BACKGROUND:Cadmium is the most prevalent form of heavy metal contaminant globally and its exposure rises serious health concern. Chronic exposure to cadmium causes immune disturbances. However, few studies have addressed how it affects circulating immune cells, one of the most essential elements for the host defense system, at both population and molecular level. Therefore, this is the first single-cell transcriptomic analysis of the response of the human circulating immune system to plasma cadmium level. METHODS: We conducted a cross-sectional study in Hunan province, which has the highest level of cadmium land contamination in China. A total of 3283 individuals were eligible for analyzing the association between plasma cadmium levels and the monocyte counts and its subgroups. Another 780 individuals were assigned for validation. Thirty propensity-matched individuals without chronic disease from the lowest- and highest-quartile groups according to serum cadmium levels were selected for single-cell RNA sequencing (scRNA-seq) and flow cytometry analyses. Moreover, the monocyte phenotypic alterations in the heavy metal-exposed population were validated with a cecal ligation and puncture sepsismouse model. RESULTS: From August 2016 to July 2017, we conducted a cross-sectional study to identify phenotypic alterations in peripheral immune cells in cadmium polluted areas in China. Monocyte percentages were negatively associated with plasma cadmium levels in multivariable linear regression analysis. Peripheral blood mononuclear cell scRNA-seq revealed that the CD14+ monocyte subset was dramatically reduced in the highest-quartile cadmium-exposed group. Moreover, we assessed different hallmarks of immune cell dysfunction-such as host defense capability, apoptotic signaling, cellular diversity and malignant gene expression in monocytes.

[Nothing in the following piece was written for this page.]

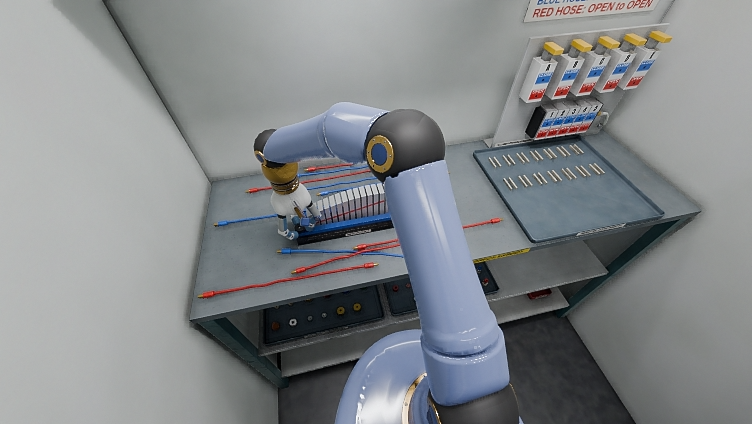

Importantly, cadmium induced phenotypic alterations in the immune system were validated in the cecal ligation and puncture sepsismouse model, in which chronic exposure to cadmium not only increased the death rate but also decreased monocyte numbers and the ability to clear bacterial infections. CONCLUSION: This transcriptomic analysis provides molecular information about how the most important hallmarks of immune cell dysfunction are affected by plasma cadmium level. The significant phenotypic alterations in monocytes serving as early indicators of increased susceptibility to infectious and malignant diseases.